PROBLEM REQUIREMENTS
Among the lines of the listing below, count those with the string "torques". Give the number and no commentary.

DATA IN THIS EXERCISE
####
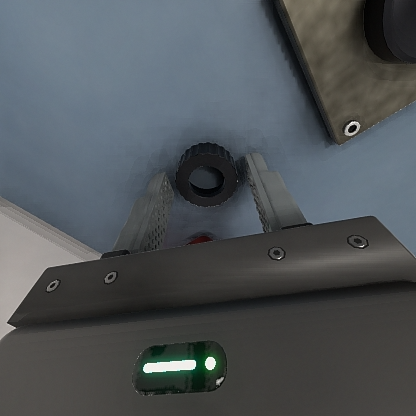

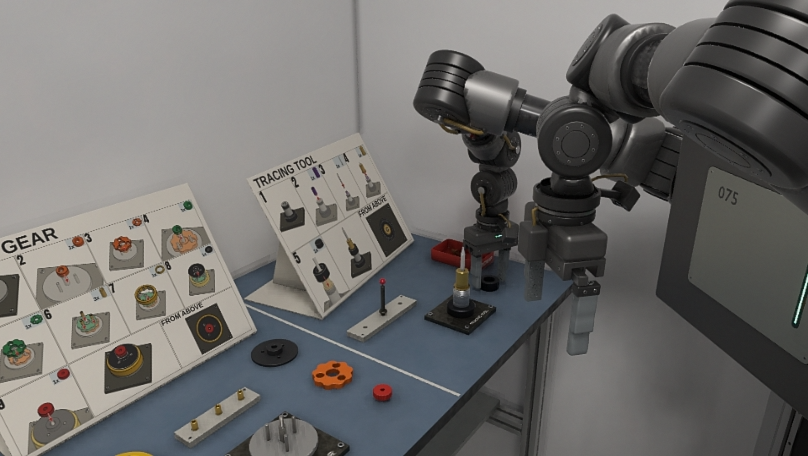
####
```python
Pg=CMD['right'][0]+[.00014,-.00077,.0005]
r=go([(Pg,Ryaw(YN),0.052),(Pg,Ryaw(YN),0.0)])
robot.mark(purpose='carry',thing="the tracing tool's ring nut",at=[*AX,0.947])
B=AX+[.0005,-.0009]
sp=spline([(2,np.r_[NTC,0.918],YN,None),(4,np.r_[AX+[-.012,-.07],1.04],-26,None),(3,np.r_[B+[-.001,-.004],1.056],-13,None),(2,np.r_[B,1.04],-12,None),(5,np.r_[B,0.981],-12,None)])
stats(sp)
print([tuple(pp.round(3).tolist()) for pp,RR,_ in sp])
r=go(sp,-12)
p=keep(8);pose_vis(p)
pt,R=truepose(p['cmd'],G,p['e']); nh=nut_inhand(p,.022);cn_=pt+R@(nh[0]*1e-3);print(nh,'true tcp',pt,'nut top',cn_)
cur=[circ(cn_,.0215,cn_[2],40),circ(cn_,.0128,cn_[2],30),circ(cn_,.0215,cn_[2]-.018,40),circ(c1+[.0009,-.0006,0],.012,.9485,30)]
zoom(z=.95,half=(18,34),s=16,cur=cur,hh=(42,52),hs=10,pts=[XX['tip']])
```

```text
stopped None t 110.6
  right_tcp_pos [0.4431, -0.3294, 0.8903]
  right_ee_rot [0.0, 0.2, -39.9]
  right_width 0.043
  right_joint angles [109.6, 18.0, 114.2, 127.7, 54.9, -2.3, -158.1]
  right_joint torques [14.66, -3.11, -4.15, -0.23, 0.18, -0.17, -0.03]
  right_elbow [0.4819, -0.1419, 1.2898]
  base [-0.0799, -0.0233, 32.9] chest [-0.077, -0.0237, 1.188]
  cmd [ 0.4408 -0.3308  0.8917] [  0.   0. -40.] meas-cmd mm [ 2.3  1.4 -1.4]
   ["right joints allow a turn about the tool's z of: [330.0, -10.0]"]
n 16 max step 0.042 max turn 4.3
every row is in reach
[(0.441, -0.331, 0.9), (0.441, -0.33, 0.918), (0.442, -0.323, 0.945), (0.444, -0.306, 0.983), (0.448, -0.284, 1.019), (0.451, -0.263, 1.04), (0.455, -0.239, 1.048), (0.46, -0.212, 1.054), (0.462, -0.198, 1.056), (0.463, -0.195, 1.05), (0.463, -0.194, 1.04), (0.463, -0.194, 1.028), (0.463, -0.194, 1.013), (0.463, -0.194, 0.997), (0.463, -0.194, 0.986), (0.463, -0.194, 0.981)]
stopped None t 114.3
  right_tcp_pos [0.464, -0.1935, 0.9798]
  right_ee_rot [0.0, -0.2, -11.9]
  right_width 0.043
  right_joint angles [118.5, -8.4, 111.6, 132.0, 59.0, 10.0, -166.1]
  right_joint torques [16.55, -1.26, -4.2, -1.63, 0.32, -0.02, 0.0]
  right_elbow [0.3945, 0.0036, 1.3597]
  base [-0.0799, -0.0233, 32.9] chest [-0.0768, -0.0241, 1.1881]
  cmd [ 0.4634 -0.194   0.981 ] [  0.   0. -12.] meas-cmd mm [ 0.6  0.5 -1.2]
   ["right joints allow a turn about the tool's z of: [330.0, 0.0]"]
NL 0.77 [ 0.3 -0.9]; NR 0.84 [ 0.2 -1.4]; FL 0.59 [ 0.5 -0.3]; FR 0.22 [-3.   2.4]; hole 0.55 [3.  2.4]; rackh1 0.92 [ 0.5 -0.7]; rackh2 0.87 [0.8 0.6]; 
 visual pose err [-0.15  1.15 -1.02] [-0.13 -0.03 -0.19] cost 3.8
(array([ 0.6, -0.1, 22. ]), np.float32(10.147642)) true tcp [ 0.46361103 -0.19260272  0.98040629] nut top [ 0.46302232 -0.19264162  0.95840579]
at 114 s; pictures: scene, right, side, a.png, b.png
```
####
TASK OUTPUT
2